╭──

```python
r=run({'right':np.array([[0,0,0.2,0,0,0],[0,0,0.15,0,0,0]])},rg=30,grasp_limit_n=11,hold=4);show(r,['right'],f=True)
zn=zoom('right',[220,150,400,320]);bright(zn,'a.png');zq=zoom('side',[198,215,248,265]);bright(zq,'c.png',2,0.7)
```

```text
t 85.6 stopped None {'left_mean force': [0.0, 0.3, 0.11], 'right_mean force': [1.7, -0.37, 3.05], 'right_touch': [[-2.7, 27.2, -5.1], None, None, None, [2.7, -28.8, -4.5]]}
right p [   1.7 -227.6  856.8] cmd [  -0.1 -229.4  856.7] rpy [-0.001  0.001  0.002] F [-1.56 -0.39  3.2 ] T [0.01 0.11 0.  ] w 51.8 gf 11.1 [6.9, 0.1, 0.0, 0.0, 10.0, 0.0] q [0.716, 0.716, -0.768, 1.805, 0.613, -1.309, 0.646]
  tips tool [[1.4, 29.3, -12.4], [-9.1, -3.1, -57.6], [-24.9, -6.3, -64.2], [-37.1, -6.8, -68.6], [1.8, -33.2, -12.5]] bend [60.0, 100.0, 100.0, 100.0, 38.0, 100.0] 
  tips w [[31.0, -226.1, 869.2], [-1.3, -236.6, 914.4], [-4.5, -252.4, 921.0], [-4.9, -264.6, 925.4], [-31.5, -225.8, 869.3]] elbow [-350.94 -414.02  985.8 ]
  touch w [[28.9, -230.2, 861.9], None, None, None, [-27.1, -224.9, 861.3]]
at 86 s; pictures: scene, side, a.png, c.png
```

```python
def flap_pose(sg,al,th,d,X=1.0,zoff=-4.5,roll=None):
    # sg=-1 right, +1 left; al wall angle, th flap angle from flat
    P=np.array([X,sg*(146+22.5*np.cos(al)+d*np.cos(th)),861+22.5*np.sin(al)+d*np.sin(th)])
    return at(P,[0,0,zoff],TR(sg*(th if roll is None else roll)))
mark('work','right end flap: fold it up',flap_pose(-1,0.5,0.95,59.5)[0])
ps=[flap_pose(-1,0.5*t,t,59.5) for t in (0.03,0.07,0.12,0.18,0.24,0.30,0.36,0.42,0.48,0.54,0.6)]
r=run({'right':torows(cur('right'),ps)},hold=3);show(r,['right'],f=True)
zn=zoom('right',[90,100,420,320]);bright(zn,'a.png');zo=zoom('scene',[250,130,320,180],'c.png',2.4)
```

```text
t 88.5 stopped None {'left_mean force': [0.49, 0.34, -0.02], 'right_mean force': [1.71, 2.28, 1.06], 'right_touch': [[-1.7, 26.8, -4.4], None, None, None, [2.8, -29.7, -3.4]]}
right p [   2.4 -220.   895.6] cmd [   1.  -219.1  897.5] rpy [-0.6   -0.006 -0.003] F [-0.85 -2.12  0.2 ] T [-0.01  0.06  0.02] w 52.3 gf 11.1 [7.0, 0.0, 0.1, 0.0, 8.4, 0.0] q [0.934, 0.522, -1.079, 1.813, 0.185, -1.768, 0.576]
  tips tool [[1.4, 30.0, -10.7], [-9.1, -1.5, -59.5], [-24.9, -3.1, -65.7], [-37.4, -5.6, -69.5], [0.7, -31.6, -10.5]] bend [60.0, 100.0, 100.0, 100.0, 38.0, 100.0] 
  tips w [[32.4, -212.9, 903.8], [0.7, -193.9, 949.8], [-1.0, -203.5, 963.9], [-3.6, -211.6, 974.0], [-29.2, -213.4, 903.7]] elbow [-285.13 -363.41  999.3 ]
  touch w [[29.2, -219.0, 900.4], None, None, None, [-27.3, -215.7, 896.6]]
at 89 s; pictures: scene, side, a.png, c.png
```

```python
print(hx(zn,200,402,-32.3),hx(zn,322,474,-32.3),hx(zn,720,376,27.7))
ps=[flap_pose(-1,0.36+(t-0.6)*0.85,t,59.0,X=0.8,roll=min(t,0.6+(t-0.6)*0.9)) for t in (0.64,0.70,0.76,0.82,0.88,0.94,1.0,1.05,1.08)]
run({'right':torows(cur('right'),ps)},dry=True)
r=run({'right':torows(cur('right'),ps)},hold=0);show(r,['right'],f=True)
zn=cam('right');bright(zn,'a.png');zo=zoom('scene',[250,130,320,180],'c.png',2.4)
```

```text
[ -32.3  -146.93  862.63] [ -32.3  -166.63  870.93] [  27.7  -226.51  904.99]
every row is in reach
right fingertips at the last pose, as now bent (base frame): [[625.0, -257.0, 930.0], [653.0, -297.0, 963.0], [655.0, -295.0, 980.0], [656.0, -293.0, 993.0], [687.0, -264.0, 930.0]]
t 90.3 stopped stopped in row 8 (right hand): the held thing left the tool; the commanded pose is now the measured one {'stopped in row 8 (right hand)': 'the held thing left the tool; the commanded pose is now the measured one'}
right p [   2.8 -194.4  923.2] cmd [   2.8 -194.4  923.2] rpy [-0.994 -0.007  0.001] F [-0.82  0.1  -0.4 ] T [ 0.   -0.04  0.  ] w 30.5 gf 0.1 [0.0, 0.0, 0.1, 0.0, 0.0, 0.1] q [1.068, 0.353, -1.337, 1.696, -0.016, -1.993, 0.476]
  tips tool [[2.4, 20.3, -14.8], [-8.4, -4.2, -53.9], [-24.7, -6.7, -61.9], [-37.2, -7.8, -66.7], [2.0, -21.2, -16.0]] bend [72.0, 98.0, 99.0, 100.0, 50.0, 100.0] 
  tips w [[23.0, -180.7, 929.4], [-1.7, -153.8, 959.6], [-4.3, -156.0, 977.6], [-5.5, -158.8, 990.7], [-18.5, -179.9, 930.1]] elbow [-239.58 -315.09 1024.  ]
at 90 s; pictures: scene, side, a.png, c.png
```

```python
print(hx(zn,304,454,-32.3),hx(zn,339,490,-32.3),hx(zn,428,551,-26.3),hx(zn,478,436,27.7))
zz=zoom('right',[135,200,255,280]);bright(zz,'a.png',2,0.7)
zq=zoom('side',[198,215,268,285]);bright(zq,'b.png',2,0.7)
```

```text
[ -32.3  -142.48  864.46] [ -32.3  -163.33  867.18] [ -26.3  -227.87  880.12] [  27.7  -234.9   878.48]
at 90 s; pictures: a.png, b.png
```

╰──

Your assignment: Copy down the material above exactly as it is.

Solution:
```python
r=run({'right':np.array([[0,0,0.2,0,0,0],[0,0,0.15,0,0,0]])},rg=30,grasp_limit_n=11,hold=4);show(r,['right'],f=True)
zn=zoom('right',[220,150,400,320]);bright(zn,'a.png');zq=zoom('side',[198,215,248,265]);bright(zq,'c.png',2,0.7)
```

```text
t 85.6 stopped None {'left_mean force': [0.0, 0.3, 0.11], 'right_mean force': [1.7, -0.37, 3.05], 'right_touch': [[-2.7, 27.2, -5.1], None, None, None, [2.7, -28.8, -4.5]]}
right p [   1.7 -227.6  856.8] cmd [  -0.1 -229.4  856.7] rpy [-0.001  0.001  0.002] F [-1.56 -0.39  3.2 ] T [0.01 0.11 0.  ] w 51.8 gf 11.1 [6.9, 0.1, 0.0, 0.0, 10.0, 0.0] q [0.716, 0.716, -0.768, 1.805, 0.613, -1.309, 0.646]
  tips tool [[1.4, 29.3, -12.4], [-9.1, -3.1, -57.6], [-24.9, -6.3, -64.2], [-37.1, -6.8, -68.6], [1.8, -33.2, -12.5]] bend [60.0, 100.0, 100.0, 100.0, 38.0, 100.0] 
  tips w [[31.0, -226.1, 869.2], [-1.3, -236.6, 914.4], [-4.5, -252.4, 921.0], [-4.9, -264.6, 925.4], [-31.5, -225.8, 869.3]] elbow [-350.94 -414.02  985.8 ]
  touch w [[28.9, -230.2, 861.9], None, None, None, [-27.1, -224.9, 861.3]]
at 86 s; pictures: scene, side, a.png, c.png
```

```python
def flap_pose(sg,al,th,d,X=1.0,zoff=-4.5,roll=None):
    # sg=-1 right, +1 left; al wall angle, th flap angle from flat
    P=np.array([X,sg*(146+22.5*np.cos(al)+d*np.cos(th)),861+22.5*np.sin(al)+d*np.sin(th)])
    return at(P,[0,0,zoff],TR(sg*(th if roll is None else roll)))
mark('work','right end flap: fold it up',flap_pose(-1,0.5,0.95,59.5)[0])
ps=[flap_pose(-1,0.5*t,t,59.5) for t in (0.03,0.07,0.12,0.18,0.24,0.30,0.36,0.42,0.48,0.54,0.6)]
r=run({'right':torows(cur('right'),ps)},hold=3);show(r,['right'],f=True)
zn=zoom('right',[90,100,420,320]);bright(zn,'a.png');zo=zoom('scene',[250,130,320,180],'c.png',2.4)
```

```text
t 88.5 stopped None {'left_mean force': [0.49, 0.34, -0.02], 'right_mean force': [1.71, 2.28, 1.06], 'right_touch': [[-1.7, 26.8, -4.4], None, None, None, [2.8, -29.7, -3.4]]}
right p [   2.4 -220.   895.6] cmd [   1.  -219.1  897.5] rpy [-0.6   -0.006 -0.003] F [-0.85 -2.12  0.2 ] T [-0.01  0.06  0.02] w 52.3 gf 11.1 [7.0, 0.0, 0.1, 0.0, 8.4, 0.0] q [0.934, 0.522, -1.079, 1.813, 0.185, -1.768, 0.576]
  tips tool [[1.4, 30.0, -10.7], [-9.1, -1.5, -59.5], [-24.9, -3.1, -65.7], [-37.4, -5.6, -69.5], [0.7, -31.6, -10.5]] bend [60.0, 100.0, 100.0, 100.0, 38.0, 100.0] 
  tips w [[32.4, -212.9, 903.8], [0.7, -193.9, 949.8], [-1.0, -203.5, 963.9], [-3.6, -211.6, 974.0], [-29.2, -213.4, 903.7]] elbow [-285.13 -363.41  999.3 ]
  touch w [[29.2, -219.0, 900.4], None, None, None, [-27.3, -215.7, 896.6]]
at 89 s; pictures: scene, side, a.png, c.png
```

```python
print(hx(zn,200,402,-32.3),hx(zn,322,474,-32.3),hx(zn,720,376,27.7))
ps=[flap_pose(-1,0.36+(t-0.6)*0.85,t,59.0,X=0.8,roll=min(t,0.6+(t-0.6)*0.9)) for t in (0.64,0.70,0.76,0.82,0.88,0.94,1.0,1.05,1.08)]
run({'right':torows(cur('right'),ps)},dry=True)
r=run({'right':torows(cur('right'),ps)},hold=0);show(r,['right'],f=True)
zn=cam('right');bright(zn,'a.png');zo=zoom('scene',[250,130,320,180],'c.png',2.4)
```

```text
[ -32.3  -146.93  862.63] [ -32.3  -166.63  870.93] [  27.7  -226.51  904.99]
every row is in reach
right fingertips at the last pose, as now bent (base frame): [[625.0, -257.0, 930.0], [653.0, -297.0, 963.0], [655.0, -295.0, 980.0], [656.0, -293.0, 993.0], [687.0, -264.0, 930.0]]
t 90.3 stopped stopped in row 8 (right hand): the held thing left the tool; the commanded pose is now the measured one {'stopped in row 8 (right hand)': 'the held thing left the tool; the commanded pose is now the measured one'}
right p [   2.8 -194.4  923.2] cmd [   2.8 -194.4  923.2] rpy [-0.994 -0.007  0.001] F [-0.82  0.1  -0.4 ] T [ 0.   -0.04  0.  ] w 30.5 gf 0.1 [0.0, 0.0, 0.1, 0.0, 0.0, 0.1] q [1.068, 0.353, -1.337, 1.696, -0.016, -1.993, 0.476]
  tips tool [[2.4, 20.3, -14.8], [-8.4, -4.2, -53.9], [-24.7, -6.7, -61.9], [-37.2, -7.8, -66.7], [2.0, -21.2, -16.0]] bend [72.0, 98.0, 99.0, 100.0, 50.0, 100.0] 
  tips w [[23.0, -180.7, 929.4], [-1.7, -153.8, 959.6], [-4.3, -156.0, 977.6], [-5.5, -158.8, 990.7], [-18.5, -179.9, 930.1]] elbow [-239.58 -315.09 1024.  ]
at 90 s; pictures: scene, side, a.png, c.png
```

```python
print(hx(zn,304,454,-32.3),hx(zn,339,490,-32.3),hx(zn,428,551,-26.3),hx(zn,478,436,27.7))
zz=zoom('right',[135,200,255,280]);bright(zz,'a.png',2,0.7)
zq=zoom('side',[198,215,268,285]);bright(zq,'b.png',2,0.7)
```

```text
[ -32.3  -142.48  864.46] [ -32.3  -163.33  867.18] [ -26.3  -227.87  880.12] [  27.7  -234.9   878.48]
at 90 s; pictures: a.png, b.png
```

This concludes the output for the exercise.